Strona:Karolina Szaniawska - Fortel Pawełka.djvu/32

Ta strona została skorygowana.
FELEK.

Ależ jak najpewniejszy!... Od rana miałem złe przeczucie, szukając psów... (po chwili) Chciałem iść do lasu — nie było żadnego. Teraz przypadkiem w wozowni...

ZOSIA (mocno wylękniona).

W wozowni... więc tam dostali się zbrodniarze?...

FELEK.

Przykryte słomą, leżą biedne psiska... (z rozpaczą) ciepłe jeszcze!

GUSTAW (przerażony).

Ciepłe, mówisz!?... Zbrodnia została zatem spełniona przed chwilą...

KONRAD (biega po scenie)

Sprawcy muszą być niedaleko!

AMELKA.

Chodźmy, trzeba wysłać ludzi, a nadewszystko przeszukać wszystko w ogrodzie i zabudowaniach (chce iść).

GUSTAW (zatrzywując ją).

Nie pozwolę! tu można stracić życie...

AMELKA (spokojnie)

Cóż znowu!

ZOSIA (chwyta się za głowę).

Ach, mój Boże, mój Boże, czemuż rodziców nie ma! Jesteśmy bez opieki.

KONRAD.

Wybiją nas, jak muchy... nie doczekamy jutra...

GUSTAW.

A łatwo im to przyjdzie: pewno się ukryli i czekają nocy.

KONRAD.

Otrucie psów poprzedza napad... zawsze napad.

FELEK.

Ach, wszystkie potruli!... (kryje twarz w dłoniach).

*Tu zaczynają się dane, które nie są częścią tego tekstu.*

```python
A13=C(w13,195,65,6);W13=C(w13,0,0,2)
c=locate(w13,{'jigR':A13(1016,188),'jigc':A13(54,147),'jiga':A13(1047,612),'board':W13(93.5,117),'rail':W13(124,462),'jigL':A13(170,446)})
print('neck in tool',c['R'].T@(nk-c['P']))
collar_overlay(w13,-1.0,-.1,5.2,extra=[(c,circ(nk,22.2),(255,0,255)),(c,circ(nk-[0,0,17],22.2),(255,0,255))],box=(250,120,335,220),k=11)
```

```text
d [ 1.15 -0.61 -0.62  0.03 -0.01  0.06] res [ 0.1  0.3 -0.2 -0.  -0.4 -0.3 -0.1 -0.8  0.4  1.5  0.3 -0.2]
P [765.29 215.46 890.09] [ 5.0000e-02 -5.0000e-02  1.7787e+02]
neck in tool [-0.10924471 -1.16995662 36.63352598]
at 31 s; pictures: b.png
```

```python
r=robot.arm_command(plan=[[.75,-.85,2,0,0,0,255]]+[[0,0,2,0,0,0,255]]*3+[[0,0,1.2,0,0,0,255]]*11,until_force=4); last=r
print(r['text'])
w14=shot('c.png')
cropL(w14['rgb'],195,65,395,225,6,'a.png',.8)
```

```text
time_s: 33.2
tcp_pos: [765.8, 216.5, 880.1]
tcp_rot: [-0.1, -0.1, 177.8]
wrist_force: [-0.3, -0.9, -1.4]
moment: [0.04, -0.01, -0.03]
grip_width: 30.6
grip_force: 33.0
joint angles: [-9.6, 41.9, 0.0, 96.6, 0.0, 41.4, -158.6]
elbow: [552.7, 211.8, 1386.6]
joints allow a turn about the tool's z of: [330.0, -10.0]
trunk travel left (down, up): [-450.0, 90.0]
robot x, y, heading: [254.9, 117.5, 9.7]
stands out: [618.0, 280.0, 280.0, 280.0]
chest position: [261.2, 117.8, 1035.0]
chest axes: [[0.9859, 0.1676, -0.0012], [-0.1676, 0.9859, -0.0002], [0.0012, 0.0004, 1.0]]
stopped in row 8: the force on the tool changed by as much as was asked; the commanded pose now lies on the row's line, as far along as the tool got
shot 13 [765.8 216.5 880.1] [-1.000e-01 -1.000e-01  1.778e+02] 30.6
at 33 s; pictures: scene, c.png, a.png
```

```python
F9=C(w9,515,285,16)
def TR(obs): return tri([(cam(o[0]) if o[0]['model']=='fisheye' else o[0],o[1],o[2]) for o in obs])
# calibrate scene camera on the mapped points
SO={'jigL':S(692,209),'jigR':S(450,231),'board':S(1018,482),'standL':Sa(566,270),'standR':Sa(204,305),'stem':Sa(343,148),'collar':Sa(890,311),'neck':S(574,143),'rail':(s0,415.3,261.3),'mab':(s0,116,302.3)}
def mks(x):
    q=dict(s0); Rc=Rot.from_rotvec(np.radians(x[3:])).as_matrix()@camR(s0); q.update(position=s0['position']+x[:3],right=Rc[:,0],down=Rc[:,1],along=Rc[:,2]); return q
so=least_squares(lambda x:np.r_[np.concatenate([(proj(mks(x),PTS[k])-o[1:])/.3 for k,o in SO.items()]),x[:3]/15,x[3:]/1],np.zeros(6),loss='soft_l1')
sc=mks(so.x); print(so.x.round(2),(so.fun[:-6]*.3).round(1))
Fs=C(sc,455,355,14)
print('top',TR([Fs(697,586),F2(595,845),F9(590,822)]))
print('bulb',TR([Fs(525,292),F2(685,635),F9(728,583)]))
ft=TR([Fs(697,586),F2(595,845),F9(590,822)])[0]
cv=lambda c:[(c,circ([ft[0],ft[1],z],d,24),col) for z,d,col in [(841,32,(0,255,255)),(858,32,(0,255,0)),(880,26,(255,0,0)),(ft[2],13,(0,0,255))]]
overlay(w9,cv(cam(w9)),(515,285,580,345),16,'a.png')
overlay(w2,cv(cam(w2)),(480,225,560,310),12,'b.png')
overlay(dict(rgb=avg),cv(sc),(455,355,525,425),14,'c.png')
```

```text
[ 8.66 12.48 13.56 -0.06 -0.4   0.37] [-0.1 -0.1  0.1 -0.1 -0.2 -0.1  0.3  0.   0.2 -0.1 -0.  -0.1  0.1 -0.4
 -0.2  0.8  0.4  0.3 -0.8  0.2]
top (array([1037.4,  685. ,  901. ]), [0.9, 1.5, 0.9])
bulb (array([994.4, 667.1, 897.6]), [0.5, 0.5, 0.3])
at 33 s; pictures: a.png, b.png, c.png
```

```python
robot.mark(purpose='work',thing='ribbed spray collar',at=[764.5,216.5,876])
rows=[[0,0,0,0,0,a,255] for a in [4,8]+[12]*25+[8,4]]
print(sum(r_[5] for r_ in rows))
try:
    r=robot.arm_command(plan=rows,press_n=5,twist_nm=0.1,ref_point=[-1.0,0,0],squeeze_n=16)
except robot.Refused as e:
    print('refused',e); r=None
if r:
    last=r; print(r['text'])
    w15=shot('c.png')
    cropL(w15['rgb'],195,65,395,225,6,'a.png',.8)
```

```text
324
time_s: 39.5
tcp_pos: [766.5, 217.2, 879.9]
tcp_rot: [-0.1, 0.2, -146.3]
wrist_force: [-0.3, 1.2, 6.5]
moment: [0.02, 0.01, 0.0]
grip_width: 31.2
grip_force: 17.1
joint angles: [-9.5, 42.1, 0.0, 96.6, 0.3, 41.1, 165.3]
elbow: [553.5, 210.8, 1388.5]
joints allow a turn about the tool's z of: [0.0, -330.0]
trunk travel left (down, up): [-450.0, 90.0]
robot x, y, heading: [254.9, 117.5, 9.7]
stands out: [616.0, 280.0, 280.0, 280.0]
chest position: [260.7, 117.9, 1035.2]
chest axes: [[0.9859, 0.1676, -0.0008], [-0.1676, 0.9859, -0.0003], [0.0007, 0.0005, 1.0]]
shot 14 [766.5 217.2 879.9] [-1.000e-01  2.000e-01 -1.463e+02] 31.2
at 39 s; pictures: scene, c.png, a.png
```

(wszyscy biegają po scenie i potrącają się).
GUSTAW (przystając)

Należy jednak radzić.

KONRAD.

I cóż poradzimy?

GUSTAW (na stronie mówi cicho do Konrada)

To coś dziwnego... psy potrute...

KONRAD (również tajemniczo).

Nie traćmy odwagi... Trzeba im być pomocą...

GUSTAW.

Masz słuszność, lecz śmieszy mnie ich przestrach... (występuje na środek sceny) Tak, nie ma innej rady, musimy się bronić...

ZOSIA.

Ach, panie Gustawie, jaką bronią?

FELEK.

Zaraz przyniosę strzelbę tatki (chce wyjść).

GUSTAW (ostro).

Ani się waż stąd wychodzić! Może właśnie w sieni czatują zbójcy...

(Felek wraca i chwyta się za głowę).
KONRAD.

Na czem więc będzie polegała obrona?